No seu artigo, a antropóloga da Folha lamenta que os índios “continuem morrendo de diarreia”. Segundo ela, isso acontece, não porque os rios estejam poluídos pelo agronegócio, mas “porque seus tutores não lhes ensinaram que a água de beber deve ser fervida”. Esses tutores representados pela FUNAI – escreve ela – são responsáveis por manter os índios “numa situação de extrema pobreza, como brasileiros pobres”.
Numa afirmação cuja margem de erro é de 3% para mais ou para menos, ela conclui que os índios não precisam de tutela.

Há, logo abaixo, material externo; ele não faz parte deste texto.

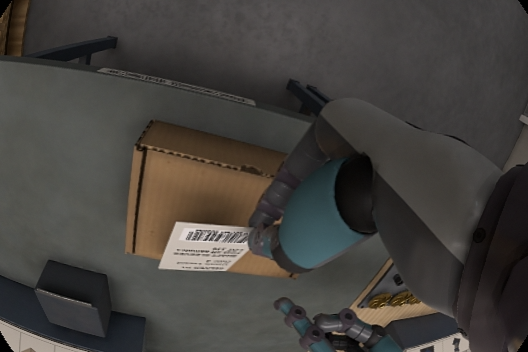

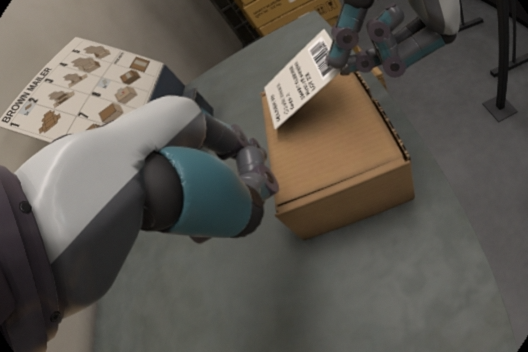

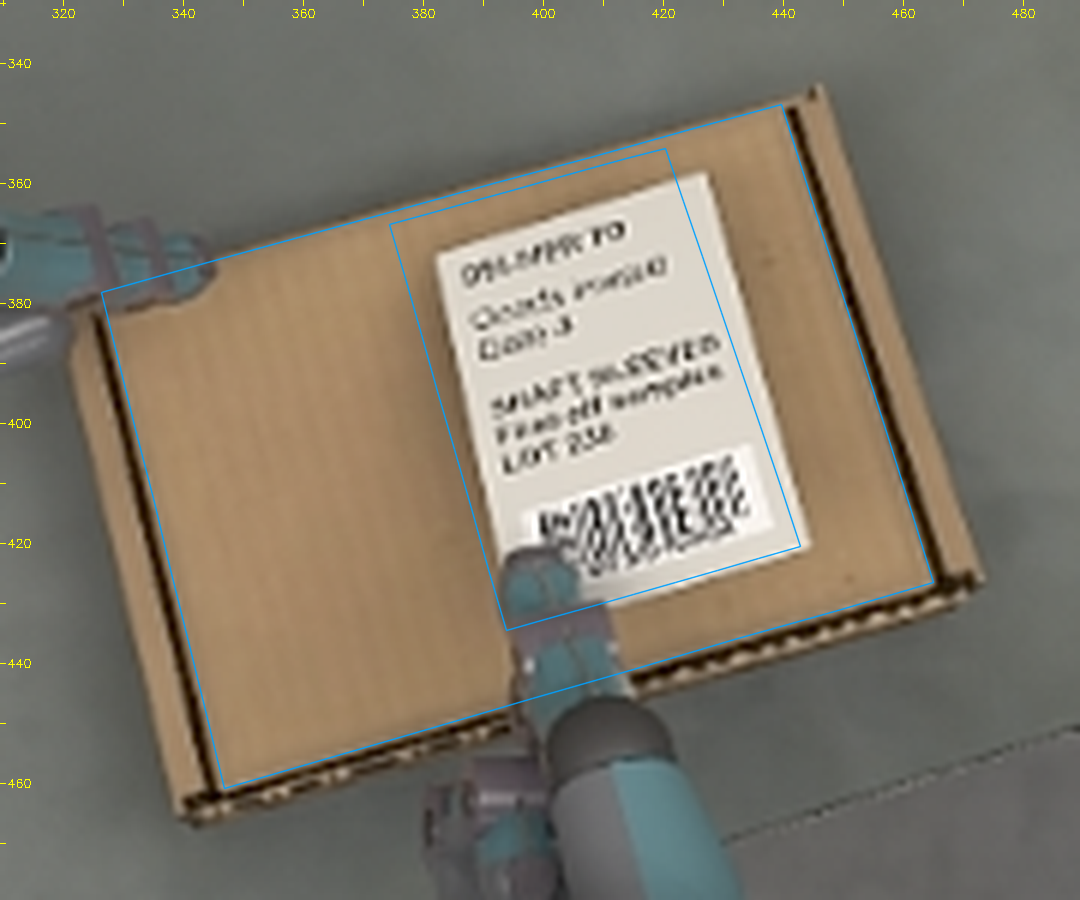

– Quem precisa de tutela intelectual é Kátia Abreu – retrucam os antropólogos invejosos da velha guarda, que desconhecem a abreugrafia. Eles contestam a pobreza dos índios, citando Marshall Sahlins através de postagem feita no facebook por Eduardo Viveiros de Castro:

“Os povos mais ‘primitivos’ do mundo tem poucas posses, mas eles não são pobres. Pobreza não é uma questão de se ter uma pequena quantidade de bens, nem é simplesmente uma relação entre meios e fins. A pobreza é, acima de tudo, uma relação entre pessoas. Ela é um estatuto social. Enquanto tal, a pobreza é uma invenção da civilização. Ela emergiu com a civilização…”

Miss Desmatamento

A conclusão mais importante que a antropóloga da Folha retira das pesquisas realizadas com a abreugrafia é de que os “aborígenes”, já modernizados, não precisam de terras que, aliás, segundo a pesquisa, é uma preocupação secundária dos índios, evidentemente com uma margem de erro de três pontos para mais ou para menos.

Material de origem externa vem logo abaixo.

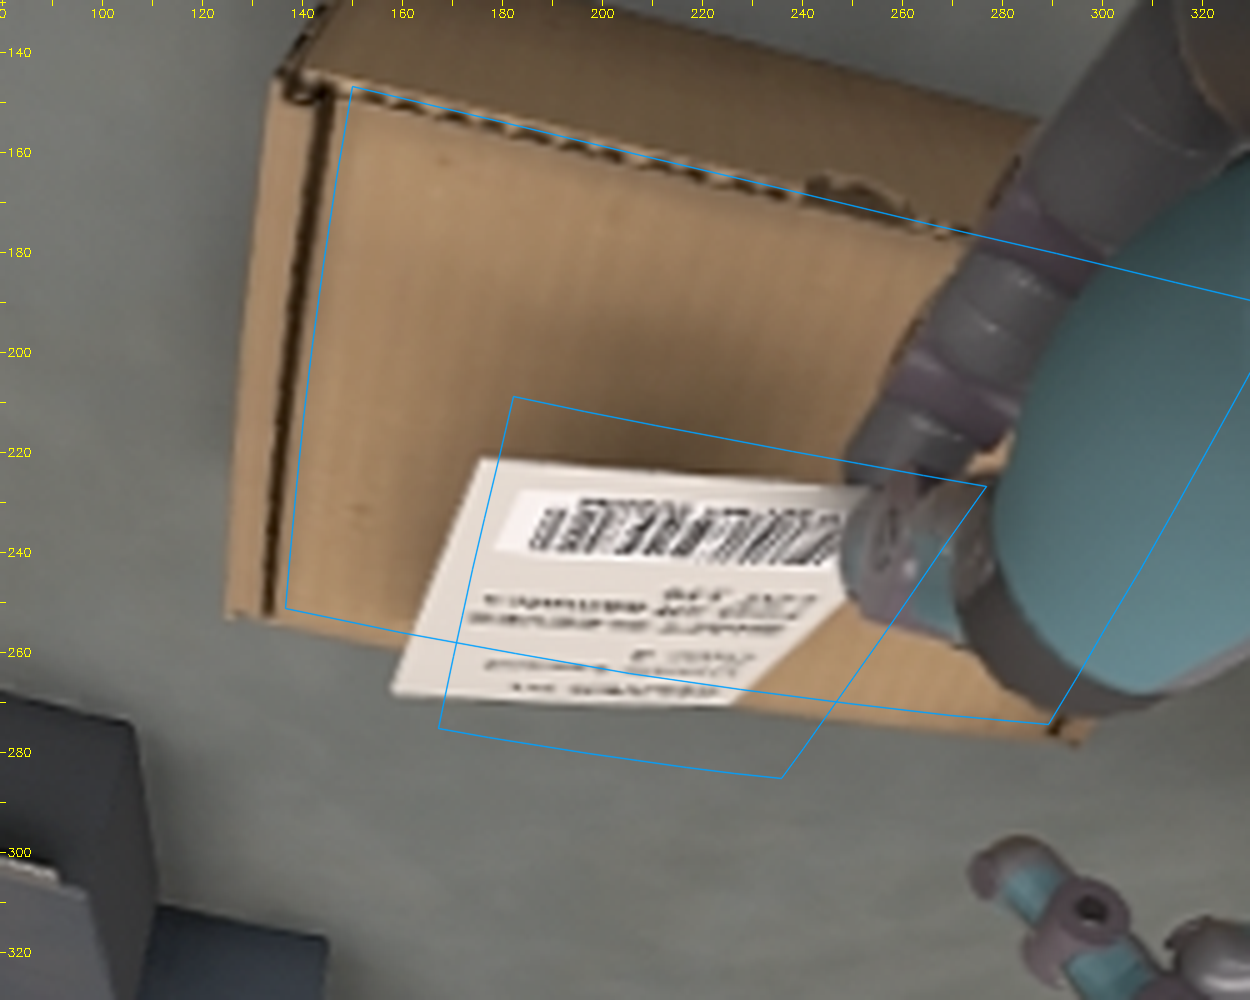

– “Reduzir o índio à terra é o mesmo que continuar a querer e imaginá-lo nu” – escreve a antropóloga da Folha, que não quer ver o índio nu em seu território. “Falar em terra é tirar o foco da realidade e justificar a inoperância do poder público. O índio hoje reclama da falta de assistência médica, de remédio, de escola, de meios e instrumentos para tirar o sustento de suas terras. Mais chão não dá a ele a dignidade que lhe é subtraída pela falta de estrutura sanitária, de capacitação técnica e até mesmo de investimentos para o cultivo”.

A autora sustenta que não é de terra, mas de fossas sépticas e de privadas que o índio precisa. Demarcar terras indígenas, para ela, significa aumentar os conflitos na área, porque “ocorre aí uma expropriação criminosa de terras produtivas, e o fazendeiro, desesperado, tem que abandonar a propriedade com uma mão na frente e outra atrás”.

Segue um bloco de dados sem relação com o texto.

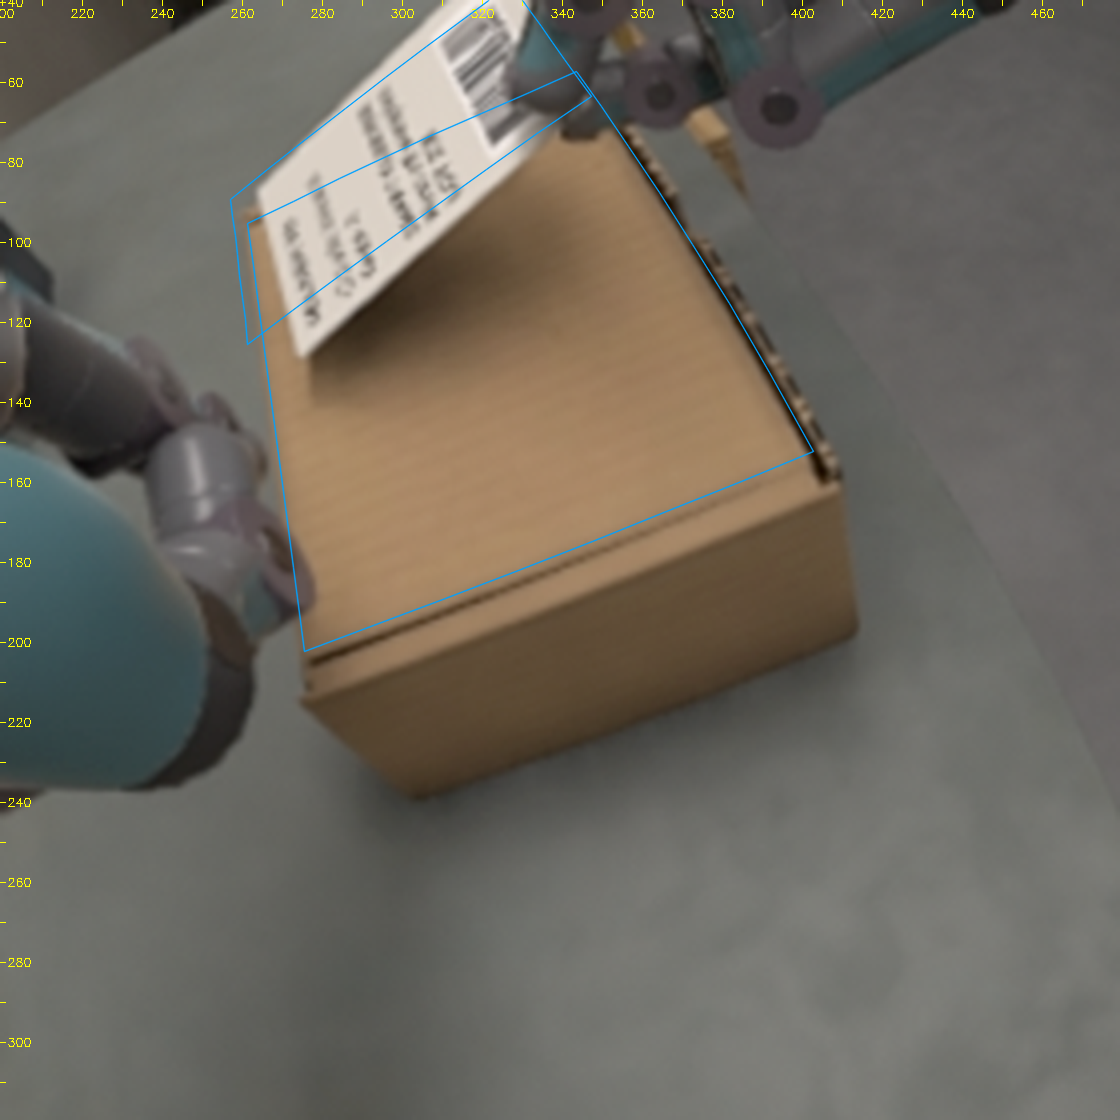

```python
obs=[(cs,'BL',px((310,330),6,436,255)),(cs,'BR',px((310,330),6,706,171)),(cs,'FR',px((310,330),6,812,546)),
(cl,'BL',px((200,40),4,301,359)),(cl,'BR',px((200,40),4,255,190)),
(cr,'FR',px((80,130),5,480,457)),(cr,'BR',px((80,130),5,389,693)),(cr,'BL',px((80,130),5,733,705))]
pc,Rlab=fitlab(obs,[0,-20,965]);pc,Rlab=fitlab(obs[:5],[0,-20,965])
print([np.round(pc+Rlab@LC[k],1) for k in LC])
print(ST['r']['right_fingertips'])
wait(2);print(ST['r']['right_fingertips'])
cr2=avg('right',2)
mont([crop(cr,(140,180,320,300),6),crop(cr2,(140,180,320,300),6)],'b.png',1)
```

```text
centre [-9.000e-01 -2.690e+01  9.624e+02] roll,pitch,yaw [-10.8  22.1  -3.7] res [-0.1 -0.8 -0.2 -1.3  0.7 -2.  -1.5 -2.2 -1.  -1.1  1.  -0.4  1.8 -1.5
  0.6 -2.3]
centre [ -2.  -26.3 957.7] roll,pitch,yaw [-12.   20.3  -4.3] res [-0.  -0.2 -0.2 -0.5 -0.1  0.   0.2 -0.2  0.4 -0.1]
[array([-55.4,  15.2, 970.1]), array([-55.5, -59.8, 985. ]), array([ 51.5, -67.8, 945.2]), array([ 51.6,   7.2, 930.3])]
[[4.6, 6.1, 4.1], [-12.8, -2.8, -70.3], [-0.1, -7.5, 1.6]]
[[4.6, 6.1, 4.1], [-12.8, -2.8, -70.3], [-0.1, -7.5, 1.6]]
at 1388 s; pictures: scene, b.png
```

Ficamos, então, assim combinados: os índios não precisam de terra, quem precisa são os fazendeiros, os pecuaristas e o agronegócio. Dados apresentados pela jornalista Verenilde Pereira mostram que na área Guarani Kaiowá existem 20 milhões de cabeças de gado que dispõem de 3 a 5 hectares por cabeça, enquanto cada índio não chega a ocupar um hectare.

Um discípulo menor de Kátia Abreu, Luiz Felipe Pondé, também articulista da Folha, tem feito enorme esforço para acompanhar a produção intelectual de sua mestra, usando as técnicas da abreugrafia, sem sucesso, como mostra artigo por ele publicado com o título Guarani Kaiowá de boutique (9/11), onde tenta debochar da solidariedade recente aos Kaiowá que explodiu nas redes sociais.

Kátia Regina de Abreu, 50 anos, empresária, pecuarista e senadora pelo Tocantins (ex-DEM,atual PSD), não é apenas antropóloga da Folha. É também psicóloga formada pela PUC de Goiás, reunindo dois perfis que deslumbrariam Nelson Rodrigues.

Bartolomé De las Casas, reconhecido defensor dos índios no século XVI, contesta o discurso do cronista do rei, Gonzalo Fernandez de Oviedo, questionando sua objetividade pelo lugar que ele ocupa no sistema econômico colonial: 

– “Se na capa do livro de Oviedo estivesse escrito que seu autor era conquistador, explorador e matador de índios e ainda inimigo cruel deles, pouco crédito e autoridade sua história teria entre os cristãos inteligentes e sensíveis”.

O que é que nós podemos escrever na capa do livro “Os Argonautas do Gurupi” de Kátia Abreu, eleita pelo movimento ambientalista como Miss Desmatamento? Que crédito e autoridade tem ela para emitir juízos sobre os índios? O que diriam os cristão inteligentes e sensíveis contemporâneos? Respostas em cartas à redação, com a margem de erro de 3% para mais ou para menos.